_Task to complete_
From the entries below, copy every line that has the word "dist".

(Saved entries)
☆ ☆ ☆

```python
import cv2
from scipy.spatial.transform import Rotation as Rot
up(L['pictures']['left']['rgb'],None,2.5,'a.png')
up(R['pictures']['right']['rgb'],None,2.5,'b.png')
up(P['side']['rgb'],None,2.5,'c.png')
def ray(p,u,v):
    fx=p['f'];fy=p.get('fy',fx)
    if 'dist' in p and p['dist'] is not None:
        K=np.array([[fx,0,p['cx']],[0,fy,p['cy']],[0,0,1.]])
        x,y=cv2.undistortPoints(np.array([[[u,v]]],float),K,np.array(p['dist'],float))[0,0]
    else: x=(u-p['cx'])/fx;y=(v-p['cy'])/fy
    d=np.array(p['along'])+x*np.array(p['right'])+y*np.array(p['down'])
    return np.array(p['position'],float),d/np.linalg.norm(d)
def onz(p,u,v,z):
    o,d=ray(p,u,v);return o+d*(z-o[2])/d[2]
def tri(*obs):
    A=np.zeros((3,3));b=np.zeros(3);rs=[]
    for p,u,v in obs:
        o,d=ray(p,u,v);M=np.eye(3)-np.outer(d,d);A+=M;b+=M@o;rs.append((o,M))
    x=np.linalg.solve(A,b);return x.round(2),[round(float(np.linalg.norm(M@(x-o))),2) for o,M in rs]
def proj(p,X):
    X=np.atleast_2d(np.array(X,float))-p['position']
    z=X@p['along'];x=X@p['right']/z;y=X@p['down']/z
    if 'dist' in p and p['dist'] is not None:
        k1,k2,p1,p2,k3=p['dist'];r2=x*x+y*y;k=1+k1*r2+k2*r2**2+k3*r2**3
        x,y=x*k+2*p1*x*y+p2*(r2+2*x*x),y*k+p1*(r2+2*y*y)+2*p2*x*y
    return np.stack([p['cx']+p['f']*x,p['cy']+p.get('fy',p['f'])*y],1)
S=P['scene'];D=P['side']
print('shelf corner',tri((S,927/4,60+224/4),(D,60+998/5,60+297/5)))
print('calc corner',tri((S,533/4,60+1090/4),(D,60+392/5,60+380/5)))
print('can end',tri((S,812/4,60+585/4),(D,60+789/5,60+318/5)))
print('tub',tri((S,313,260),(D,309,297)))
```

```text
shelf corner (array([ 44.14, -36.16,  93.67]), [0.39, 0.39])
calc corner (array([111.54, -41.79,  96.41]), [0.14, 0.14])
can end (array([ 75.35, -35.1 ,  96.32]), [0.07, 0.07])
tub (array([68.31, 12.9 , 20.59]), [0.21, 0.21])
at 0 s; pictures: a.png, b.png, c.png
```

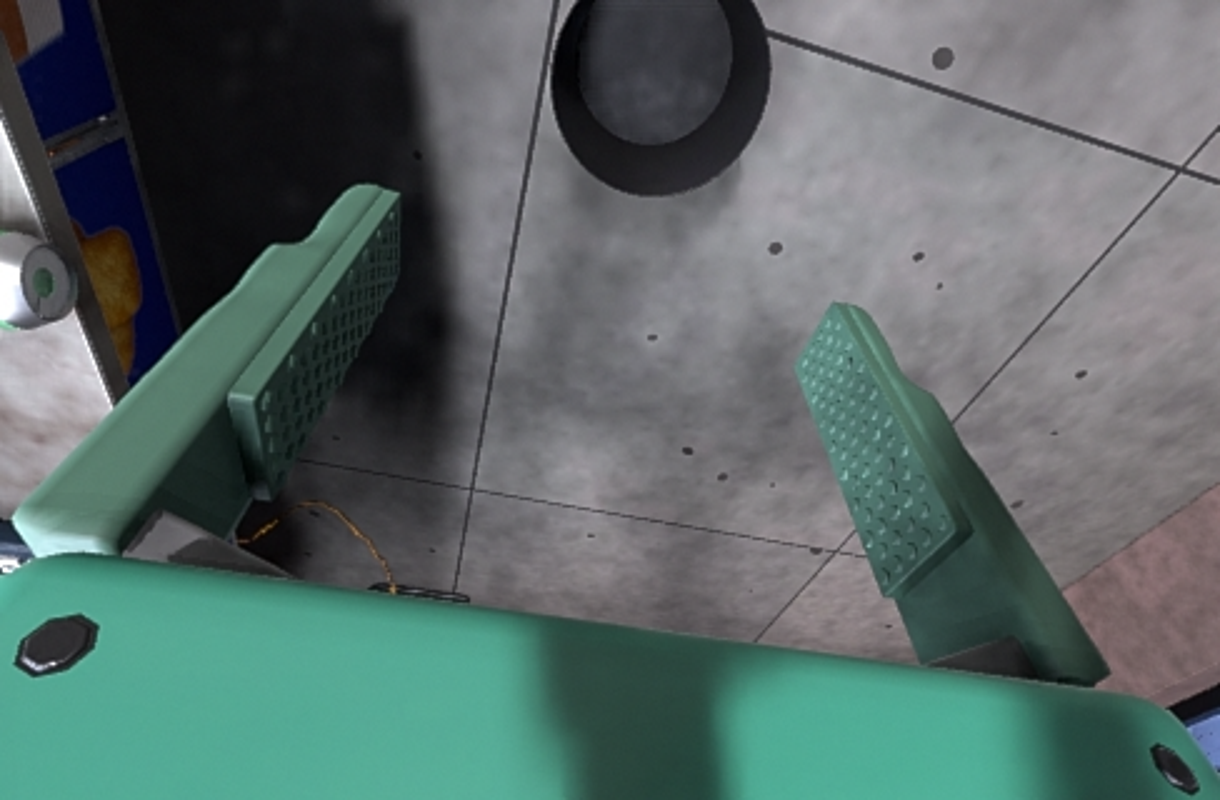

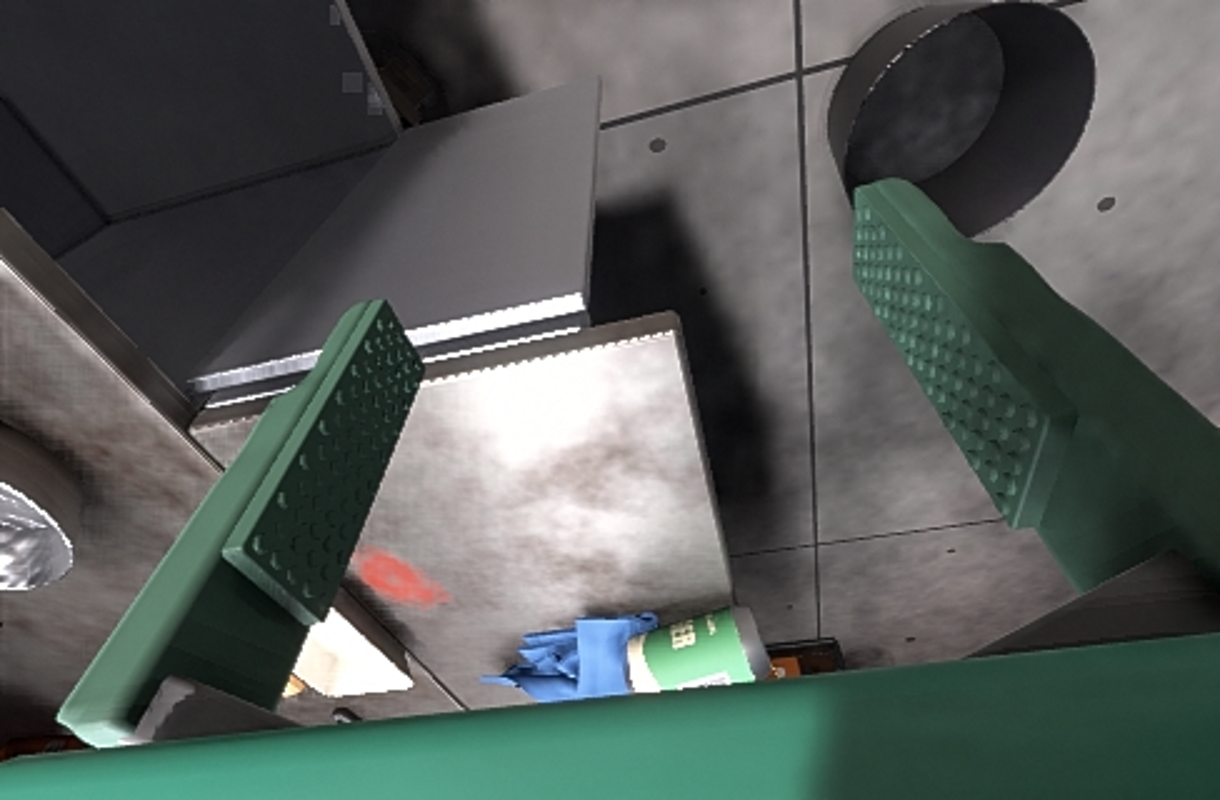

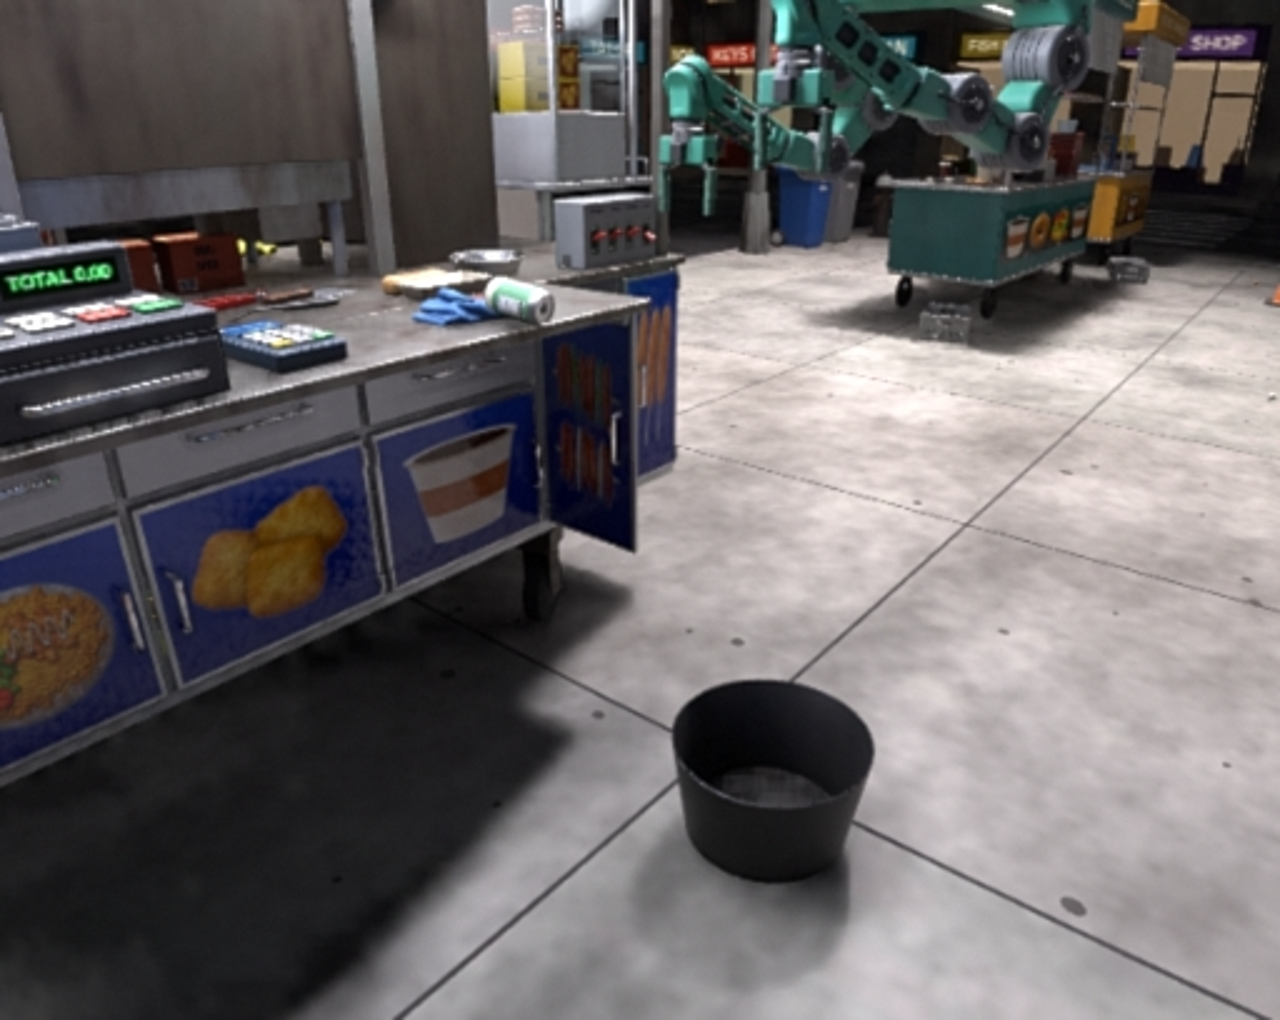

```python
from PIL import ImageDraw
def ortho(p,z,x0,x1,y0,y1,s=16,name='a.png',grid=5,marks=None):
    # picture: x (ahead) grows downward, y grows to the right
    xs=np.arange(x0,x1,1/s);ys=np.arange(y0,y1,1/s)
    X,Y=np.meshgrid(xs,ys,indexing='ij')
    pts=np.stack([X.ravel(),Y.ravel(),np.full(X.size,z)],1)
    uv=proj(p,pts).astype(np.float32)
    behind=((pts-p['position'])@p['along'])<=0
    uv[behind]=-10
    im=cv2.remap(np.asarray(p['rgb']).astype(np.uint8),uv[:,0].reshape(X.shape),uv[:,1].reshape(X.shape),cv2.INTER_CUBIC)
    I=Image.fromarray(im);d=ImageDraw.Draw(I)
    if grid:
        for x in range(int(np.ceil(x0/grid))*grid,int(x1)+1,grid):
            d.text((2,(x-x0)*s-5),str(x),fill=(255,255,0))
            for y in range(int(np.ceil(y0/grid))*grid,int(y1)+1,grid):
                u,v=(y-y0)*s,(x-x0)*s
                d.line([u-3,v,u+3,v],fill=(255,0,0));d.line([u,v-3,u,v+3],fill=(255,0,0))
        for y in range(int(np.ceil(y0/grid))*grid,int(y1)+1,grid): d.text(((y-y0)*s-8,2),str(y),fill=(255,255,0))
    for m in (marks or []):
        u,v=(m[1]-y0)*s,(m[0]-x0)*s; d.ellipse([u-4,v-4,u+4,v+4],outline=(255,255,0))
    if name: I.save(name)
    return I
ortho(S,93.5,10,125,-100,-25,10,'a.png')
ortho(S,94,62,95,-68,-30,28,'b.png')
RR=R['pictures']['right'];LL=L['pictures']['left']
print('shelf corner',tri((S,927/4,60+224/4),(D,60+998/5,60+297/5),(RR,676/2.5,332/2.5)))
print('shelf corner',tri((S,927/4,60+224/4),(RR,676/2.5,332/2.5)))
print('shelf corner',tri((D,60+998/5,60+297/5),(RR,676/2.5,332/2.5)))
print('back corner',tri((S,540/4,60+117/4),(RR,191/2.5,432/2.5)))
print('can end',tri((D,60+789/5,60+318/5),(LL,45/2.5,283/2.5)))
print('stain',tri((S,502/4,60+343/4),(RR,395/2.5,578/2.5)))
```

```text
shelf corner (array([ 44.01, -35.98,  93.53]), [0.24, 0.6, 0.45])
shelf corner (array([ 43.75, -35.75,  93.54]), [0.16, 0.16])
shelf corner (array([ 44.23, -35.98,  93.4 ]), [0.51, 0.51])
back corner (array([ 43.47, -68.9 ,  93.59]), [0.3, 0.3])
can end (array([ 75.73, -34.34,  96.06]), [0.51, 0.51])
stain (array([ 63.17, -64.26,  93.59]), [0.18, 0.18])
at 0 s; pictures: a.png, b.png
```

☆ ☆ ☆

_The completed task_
    if 'dist' in p and p['dist'] is not None:
        x,y=cv2.undistortPoints(np.array([[[u,v]]],float),K,np.array(p['dist'],float))[0,0]
    if 'dist' in p and p['dist'] is not None:
        k1,k2,p1,p2,k3=p['dist'];r2=x*x+y*y;k=1+k1*r2+k2*r2**2+k3*r2**3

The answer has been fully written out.